Es interesante remarcar que Barragán siempre ha tenido una relación estrecha con el cliente de la obra a construir. Se ve
claramente en el caso de aquella casa construida para la familia Egerstrom, la cual responde a un singular programa donde la
familia practica la equitación, es quizá la obra más compleja en su creación y la más simple en sus elementos arquitectónicos:
muros de colores vivos, de aquel rosa que nos recuerda a las flores, unos vanos enmarcando el paisaje, una fuente imponente
que le da movimiento a un estanque de agua que refleja la conciencia. Todo esto, para ser compensado por la presencia de los
caballos y para recordarnos de la tradición vernácula.

Siendo alguien quien cree que en el minimalismo podemos encontrar la quietud y serenidad, Barragán nos mostró estas
sensaciones con gran perfección en un lugar donde se fió de tres elementos para lograrlo: una larga pileta de la que el agua
rebosa de manera imperceptible; una muro blanco que sirve de pantalla para la proyección de las sombras del follaje de unos
gigantescos eucaliptos y unos muros azules que rodean la plaza del Bebedero en el fraccionamiento Las Arboledas. La propia
escala del muro blanco lo convierte en una esencial escultura, convirtiéndose para mí como su obra más cautivadora y neta que
he observado y analizado.

Así como en la plaza del Bebedero, Barragán jugó con la escala nuevamente en una de sus pocas obras públicas y en espacios
abiertos: las Torres de Satélite. Para hablar de ellas, tengo que reconocer que en un principio me parecían pesadas, sin sentido,
feas. Pero una vez que las estudio, que comprendo que su primordial función son para ser contempladas desde el automóvil, a
una relativa alta velocidad, veo porqué las proyectó de esa manera, dándole una nueva imagen urbana a la ciudad de México.

Ahora bien, su casa en Tacubaya es un claro ejemplo de que su obra es autobiográfica. Aquí, siendo él su propio cliente, plasma
con profunda honestidad todas las repercusiones de su infancia y de sus viajes. Libre de todo formalismo, la casa se adhiere a
ese humilde barrio. Hace uso de los acabados rústicos y de la luz indirecta para crear una atmósfera de intimidad. Aquella
emblemática escalera empotrada es fiel reflejo del recuerdo de la casa de su abuelo. Aquel ventanal que nos revela el jardín,
posee una manguetería en cruz que nos provoca un sentido de distanciamiento y de misterio. La casa posee patios y terrazas
que invitan a la meditación, así como a la serenidad del alma.

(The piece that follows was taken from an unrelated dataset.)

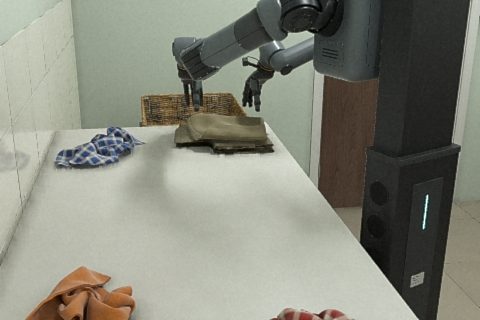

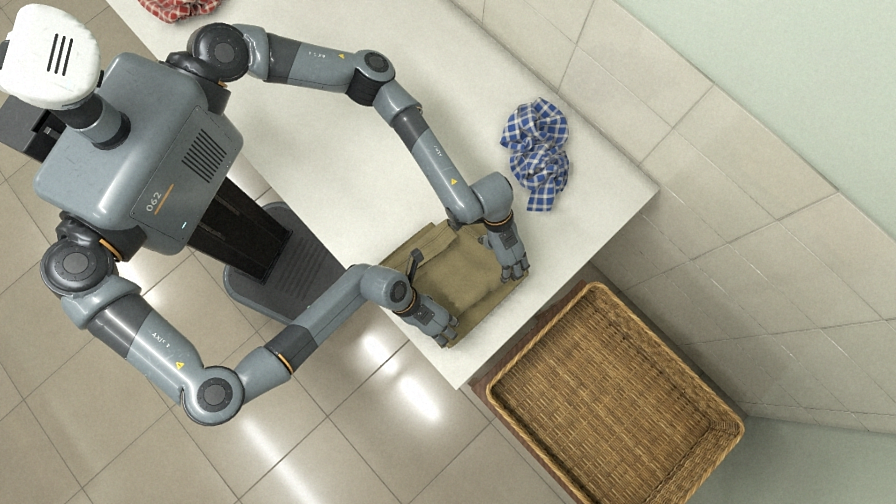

Es notable cómo estos espacios, los patios, los usa frecuentemente en las casas que diseñó. Las más reconocidas son la casa de
Antonio Gálvez, la cual expresa una modernidad propia, una síntesis entre lo indígena y lo hispano, entre la sensibilidad poética
y el rigor geométrico; y la Casa de Francisco Gilardi, considerada por muchos como su última obra de arte. Ésta última, se ordenó
en una parcela bastante estrecha, pero se logró a través del color, la luz y el agua, crear unos espacios únicos, nunca antes
imaginados; cómo aquel pasillo amarillo que te lleva al espacio del comedor, el cual se siente intimidado por la presencia de una
piscina dentro de su espacio. Es aquí donde se marca la convivencia entre sólido y líquido, entre luz y sombra.

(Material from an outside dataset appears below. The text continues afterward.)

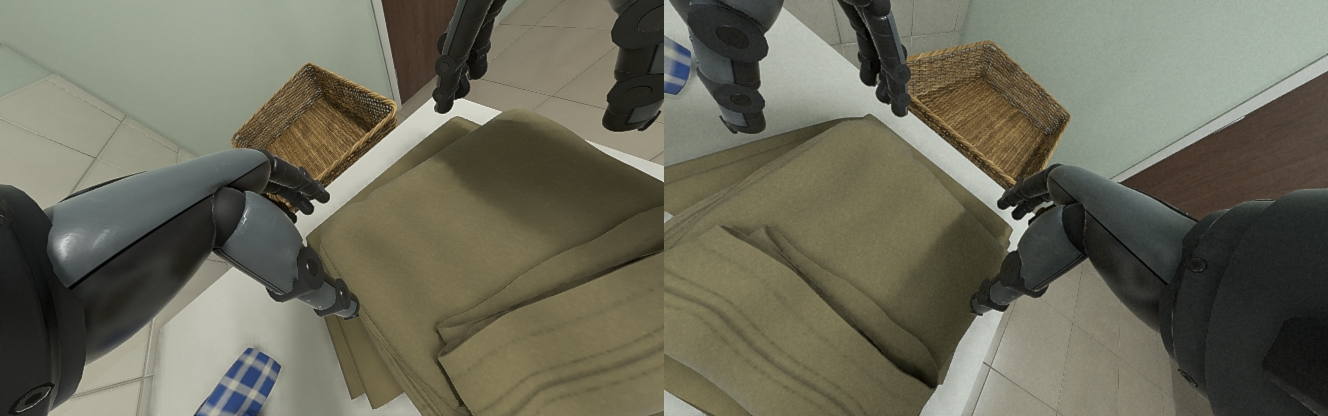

Su mensaje ha quedado marcado en sus obras y en el corazón de las personas que las conocen. Ese mensaje de “recrear y
renovar la nostalgia, volviéndola contemporánea”, pues la arquitectura tiene que alcanzar “la belleza y el atractivo de sus
soluciones si quiere seguirse contando entre las bellas artes”. Con estas palabras me quedo, como estudiante y como futuro
arquitecto, pues comulgo en que lo más importante es la satisfacción del espíritu.